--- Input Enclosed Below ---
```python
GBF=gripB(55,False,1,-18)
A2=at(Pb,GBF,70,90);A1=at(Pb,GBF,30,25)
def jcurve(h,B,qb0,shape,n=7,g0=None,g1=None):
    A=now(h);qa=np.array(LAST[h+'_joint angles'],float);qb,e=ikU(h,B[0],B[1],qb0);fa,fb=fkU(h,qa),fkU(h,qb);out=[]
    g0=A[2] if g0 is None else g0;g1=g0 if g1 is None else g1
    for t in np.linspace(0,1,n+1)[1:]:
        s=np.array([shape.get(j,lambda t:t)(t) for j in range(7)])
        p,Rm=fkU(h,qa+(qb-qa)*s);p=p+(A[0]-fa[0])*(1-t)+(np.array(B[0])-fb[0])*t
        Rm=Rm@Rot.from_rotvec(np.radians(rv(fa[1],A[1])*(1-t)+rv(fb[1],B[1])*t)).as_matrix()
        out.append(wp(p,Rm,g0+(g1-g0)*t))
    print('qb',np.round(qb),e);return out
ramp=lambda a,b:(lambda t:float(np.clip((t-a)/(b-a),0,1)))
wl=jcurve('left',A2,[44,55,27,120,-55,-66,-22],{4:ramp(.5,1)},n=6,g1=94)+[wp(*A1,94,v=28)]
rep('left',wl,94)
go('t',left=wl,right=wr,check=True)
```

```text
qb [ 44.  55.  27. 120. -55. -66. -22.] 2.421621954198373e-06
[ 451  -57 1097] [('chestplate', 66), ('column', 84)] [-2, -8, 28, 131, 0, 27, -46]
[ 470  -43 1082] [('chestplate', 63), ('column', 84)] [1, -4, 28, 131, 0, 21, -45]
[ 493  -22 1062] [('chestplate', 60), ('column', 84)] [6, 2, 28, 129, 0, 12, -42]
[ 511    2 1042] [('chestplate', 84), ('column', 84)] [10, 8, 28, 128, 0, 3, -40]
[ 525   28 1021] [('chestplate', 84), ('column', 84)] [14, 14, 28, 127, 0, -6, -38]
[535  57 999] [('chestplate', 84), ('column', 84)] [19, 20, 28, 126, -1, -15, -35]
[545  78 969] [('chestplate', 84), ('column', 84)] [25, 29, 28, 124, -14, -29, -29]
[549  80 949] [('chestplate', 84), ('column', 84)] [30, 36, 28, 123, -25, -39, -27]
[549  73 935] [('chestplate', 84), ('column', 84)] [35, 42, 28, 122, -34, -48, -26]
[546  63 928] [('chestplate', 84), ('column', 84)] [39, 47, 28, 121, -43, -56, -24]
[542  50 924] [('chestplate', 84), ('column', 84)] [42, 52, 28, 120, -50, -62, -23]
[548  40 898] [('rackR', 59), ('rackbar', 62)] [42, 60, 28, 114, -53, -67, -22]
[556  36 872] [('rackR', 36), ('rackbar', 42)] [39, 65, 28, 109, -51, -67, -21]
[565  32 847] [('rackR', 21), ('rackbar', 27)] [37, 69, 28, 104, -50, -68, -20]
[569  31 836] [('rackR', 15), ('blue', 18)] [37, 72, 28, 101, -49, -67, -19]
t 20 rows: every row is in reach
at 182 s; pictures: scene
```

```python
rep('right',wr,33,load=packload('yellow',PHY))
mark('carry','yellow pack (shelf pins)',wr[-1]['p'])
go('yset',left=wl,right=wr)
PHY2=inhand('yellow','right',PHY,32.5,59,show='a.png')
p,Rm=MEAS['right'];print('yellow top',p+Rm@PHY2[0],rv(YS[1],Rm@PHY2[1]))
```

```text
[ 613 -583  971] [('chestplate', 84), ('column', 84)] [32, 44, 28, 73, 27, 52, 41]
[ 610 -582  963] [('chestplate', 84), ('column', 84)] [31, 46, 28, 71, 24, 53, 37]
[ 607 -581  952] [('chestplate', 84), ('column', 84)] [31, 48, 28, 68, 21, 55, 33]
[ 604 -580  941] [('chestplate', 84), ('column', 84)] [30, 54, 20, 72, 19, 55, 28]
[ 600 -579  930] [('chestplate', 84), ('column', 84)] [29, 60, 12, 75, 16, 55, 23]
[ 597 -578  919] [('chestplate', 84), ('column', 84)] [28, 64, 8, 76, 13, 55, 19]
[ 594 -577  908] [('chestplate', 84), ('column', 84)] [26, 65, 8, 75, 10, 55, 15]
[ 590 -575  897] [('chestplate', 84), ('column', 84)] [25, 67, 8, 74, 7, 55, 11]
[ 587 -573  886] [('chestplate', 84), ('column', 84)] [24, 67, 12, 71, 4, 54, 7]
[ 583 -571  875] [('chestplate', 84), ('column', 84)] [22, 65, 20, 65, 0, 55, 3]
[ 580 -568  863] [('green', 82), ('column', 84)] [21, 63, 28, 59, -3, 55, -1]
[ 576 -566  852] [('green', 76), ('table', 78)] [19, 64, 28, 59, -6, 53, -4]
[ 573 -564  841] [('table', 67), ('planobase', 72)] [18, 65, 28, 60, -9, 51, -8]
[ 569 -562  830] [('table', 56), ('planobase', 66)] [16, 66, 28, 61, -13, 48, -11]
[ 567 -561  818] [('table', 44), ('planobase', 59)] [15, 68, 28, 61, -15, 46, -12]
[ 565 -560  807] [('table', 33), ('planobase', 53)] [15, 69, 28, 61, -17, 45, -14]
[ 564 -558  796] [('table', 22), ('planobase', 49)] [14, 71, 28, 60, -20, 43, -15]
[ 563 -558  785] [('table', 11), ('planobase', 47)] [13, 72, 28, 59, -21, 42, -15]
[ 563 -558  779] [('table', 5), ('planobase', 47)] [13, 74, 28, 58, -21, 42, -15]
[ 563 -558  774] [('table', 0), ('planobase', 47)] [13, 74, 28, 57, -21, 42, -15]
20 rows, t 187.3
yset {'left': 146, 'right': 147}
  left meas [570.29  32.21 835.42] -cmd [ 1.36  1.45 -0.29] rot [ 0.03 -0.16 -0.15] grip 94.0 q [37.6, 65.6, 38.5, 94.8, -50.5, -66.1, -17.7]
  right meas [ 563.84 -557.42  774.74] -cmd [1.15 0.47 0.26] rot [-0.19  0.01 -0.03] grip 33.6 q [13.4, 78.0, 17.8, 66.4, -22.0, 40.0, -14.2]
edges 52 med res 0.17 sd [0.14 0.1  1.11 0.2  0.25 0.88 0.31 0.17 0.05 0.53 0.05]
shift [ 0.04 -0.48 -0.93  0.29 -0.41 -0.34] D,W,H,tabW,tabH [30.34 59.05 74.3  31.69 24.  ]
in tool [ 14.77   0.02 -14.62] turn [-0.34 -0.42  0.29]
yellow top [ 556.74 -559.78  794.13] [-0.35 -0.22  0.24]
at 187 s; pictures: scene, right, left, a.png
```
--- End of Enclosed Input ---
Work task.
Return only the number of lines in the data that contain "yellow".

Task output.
5